After a months-long push, a deal was reached this week at the European Parliament would require drugmakers and academic researchers to upload all results of their European clinical trials to a publicly accessible database (see this). The move comes amid ongoing debate over the extent to which the pharmaceutical industry will agree to disclose clinical trial data in the wake of scandals that indicated safety or effectiveness information had been withheld. “For too long, unflattering studies have gone undisclosed. Around half of all trials are never published, usually those with negative or disappointing results,” says the lead legislator for the Environment, Public Health and Food Safety Committee in the European Parliament. “It is vital that we know about negative outcomes, otherwise trials can be conducted repeatedly before it becomes public knowledge that they are ineffective, or even dangerous,” she says in a statement.
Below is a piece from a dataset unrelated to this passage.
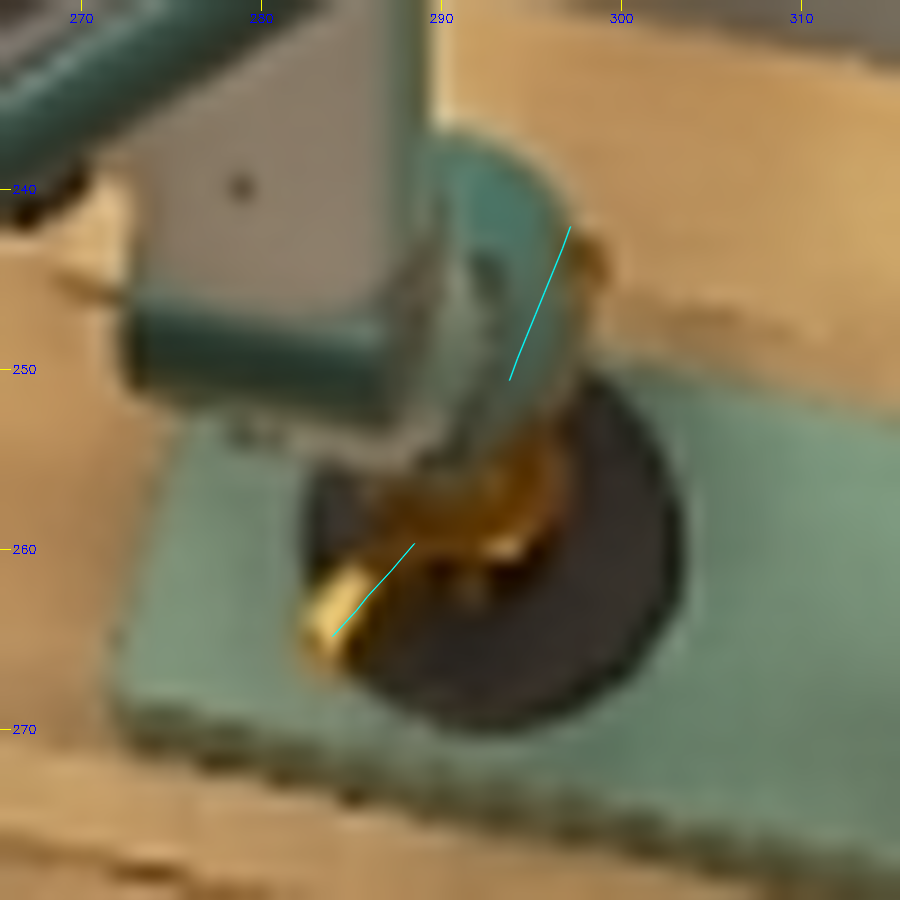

As we noted previously, transparency is not the only issue raised by Willmott. She endorses the idea of overarching regulation for running trials that would, in particular, better serve the needs of small populations of patients with rare diseases (back story with a link to her report). She also supports longer approval times required for trials, calibrating ethics committees across Europe and establishing national indemnification systems among member states. Indeed, the transparency requirement is part of broader legislation that is designed to cre...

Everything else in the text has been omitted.